Outro candidato evidente, dentro da selecção belga, é Lennert Van Eetvelt. Foi segundo no Giro Baby, foi obrigado a desistir do Tour de l’Avenir por Covid-19, mas é, obviamente, um dos grandes sub-23 da actualidade e um all-rounder que tem tudo para se vingar desse infortúnio devido a doença. A falta de ponta final pode, no entanto, ser-lhe prejudicial se não conseguir demarcar-se dos mais directos concorrentes como Tronchon ou Gregoire. O mesmo podemos dizer de Leo Hayter, que venceu o bronze na prova de contrarrelógio, que tem talvez mais capacidade de sprintar do que Eetvelt, mas que em caso de chegar um grupo reduzido não será o favorito a vencer — bom, depende sempre do grupo que chegar, claro.
Dentro da Itália, que convém dizer não parece ter a pujança de outros anos, há no entanto dois nomes que sobressaem. Francesco Busatto, um trepador peso pluma que obteve um segundo e um terceiro lugar em etapas no Giro Baby, e Davide De Pretto, um ciclista ofensivo que gosta de corridas de um dia e que vem de um terceiro lugar nos europeus disputados em Sangalhos.
Prova essa que reúne no seu top-5 três nomes que me parecem obrigatórios incluir na lista de possíveis vencedores: Mathias Vacek (ex-Gazprom, hoje na Trek-Segafredo, vencedor de uma etapa no UAE Tour, em Fevereiro); Erik Fetter (o húngaro que já corre na primeira equipa da EOLO-Kometa) e Matevž Govekar (esloveno da Bahrain-Victorious que venceu uma etapa na Volta a Burgos).
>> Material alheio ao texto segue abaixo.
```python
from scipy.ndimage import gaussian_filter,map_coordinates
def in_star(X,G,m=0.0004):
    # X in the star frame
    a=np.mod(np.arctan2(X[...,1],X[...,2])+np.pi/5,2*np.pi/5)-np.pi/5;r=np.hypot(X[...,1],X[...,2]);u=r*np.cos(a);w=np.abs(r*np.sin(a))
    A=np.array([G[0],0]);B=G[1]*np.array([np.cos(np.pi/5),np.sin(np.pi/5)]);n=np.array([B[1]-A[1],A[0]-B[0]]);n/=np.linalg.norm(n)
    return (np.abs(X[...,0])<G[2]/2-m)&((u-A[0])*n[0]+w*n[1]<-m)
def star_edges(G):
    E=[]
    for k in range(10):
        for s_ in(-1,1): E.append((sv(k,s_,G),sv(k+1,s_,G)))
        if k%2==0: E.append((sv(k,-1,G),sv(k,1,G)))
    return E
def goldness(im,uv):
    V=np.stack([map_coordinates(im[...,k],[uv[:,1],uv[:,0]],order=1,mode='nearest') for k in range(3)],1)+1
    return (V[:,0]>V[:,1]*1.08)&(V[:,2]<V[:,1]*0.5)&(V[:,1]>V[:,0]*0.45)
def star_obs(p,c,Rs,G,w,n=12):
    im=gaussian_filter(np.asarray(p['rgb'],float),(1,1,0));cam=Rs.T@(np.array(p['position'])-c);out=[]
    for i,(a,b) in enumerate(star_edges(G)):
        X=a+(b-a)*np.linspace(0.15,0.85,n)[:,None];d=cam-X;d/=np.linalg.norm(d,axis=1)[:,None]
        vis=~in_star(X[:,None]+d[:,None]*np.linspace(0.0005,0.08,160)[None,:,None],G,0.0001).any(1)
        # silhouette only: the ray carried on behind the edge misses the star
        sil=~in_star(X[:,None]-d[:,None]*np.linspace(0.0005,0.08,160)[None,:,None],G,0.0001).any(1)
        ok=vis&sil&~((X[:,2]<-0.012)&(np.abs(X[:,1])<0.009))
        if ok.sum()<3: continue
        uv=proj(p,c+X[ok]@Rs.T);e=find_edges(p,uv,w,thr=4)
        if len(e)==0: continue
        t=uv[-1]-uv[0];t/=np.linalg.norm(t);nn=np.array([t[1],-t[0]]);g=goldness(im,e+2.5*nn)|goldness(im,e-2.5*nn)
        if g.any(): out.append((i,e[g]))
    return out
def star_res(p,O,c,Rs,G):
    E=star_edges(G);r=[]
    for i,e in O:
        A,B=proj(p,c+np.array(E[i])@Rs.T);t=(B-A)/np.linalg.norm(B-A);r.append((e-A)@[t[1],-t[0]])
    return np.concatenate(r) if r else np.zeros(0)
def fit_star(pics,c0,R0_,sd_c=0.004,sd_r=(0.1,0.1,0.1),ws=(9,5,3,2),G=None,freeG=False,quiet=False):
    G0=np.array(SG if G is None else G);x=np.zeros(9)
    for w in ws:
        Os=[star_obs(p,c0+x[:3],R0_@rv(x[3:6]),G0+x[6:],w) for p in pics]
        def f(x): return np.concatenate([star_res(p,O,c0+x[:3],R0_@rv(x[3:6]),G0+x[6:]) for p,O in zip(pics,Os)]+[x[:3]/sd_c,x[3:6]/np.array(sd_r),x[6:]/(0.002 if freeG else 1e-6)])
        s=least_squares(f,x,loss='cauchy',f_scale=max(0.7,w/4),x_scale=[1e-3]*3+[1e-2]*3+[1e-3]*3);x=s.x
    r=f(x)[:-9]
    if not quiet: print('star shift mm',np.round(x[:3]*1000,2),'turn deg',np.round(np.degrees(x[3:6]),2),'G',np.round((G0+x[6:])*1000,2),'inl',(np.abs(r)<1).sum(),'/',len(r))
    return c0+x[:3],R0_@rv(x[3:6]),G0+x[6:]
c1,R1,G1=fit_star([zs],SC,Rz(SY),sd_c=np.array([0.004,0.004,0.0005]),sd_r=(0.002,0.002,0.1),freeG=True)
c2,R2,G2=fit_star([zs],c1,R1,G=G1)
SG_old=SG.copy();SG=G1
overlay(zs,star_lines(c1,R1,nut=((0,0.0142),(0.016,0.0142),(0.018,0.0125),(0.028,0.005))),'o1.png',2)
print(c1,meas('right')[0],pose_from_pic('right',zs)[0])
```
Yevgeny Fedorov — cazaque ao serviço da Astana que ainda nesta Vuelta esteve e muito bem ao serviço de Miguel Ángel López — é outro dos nomes que precisamos de registar antes do arranque da corrida. Quanto à selecção espanhola… é difícil imaginar um bom resultado. Jokin Murguialday, Miquel Pau, Enekoitz Azparren, Raúl García Pierna e Iván Romeo são miúdos com talento, mas talvez ainda não ao nível dos melhores desta startlist. Quem sucede a Filippo Baroncini?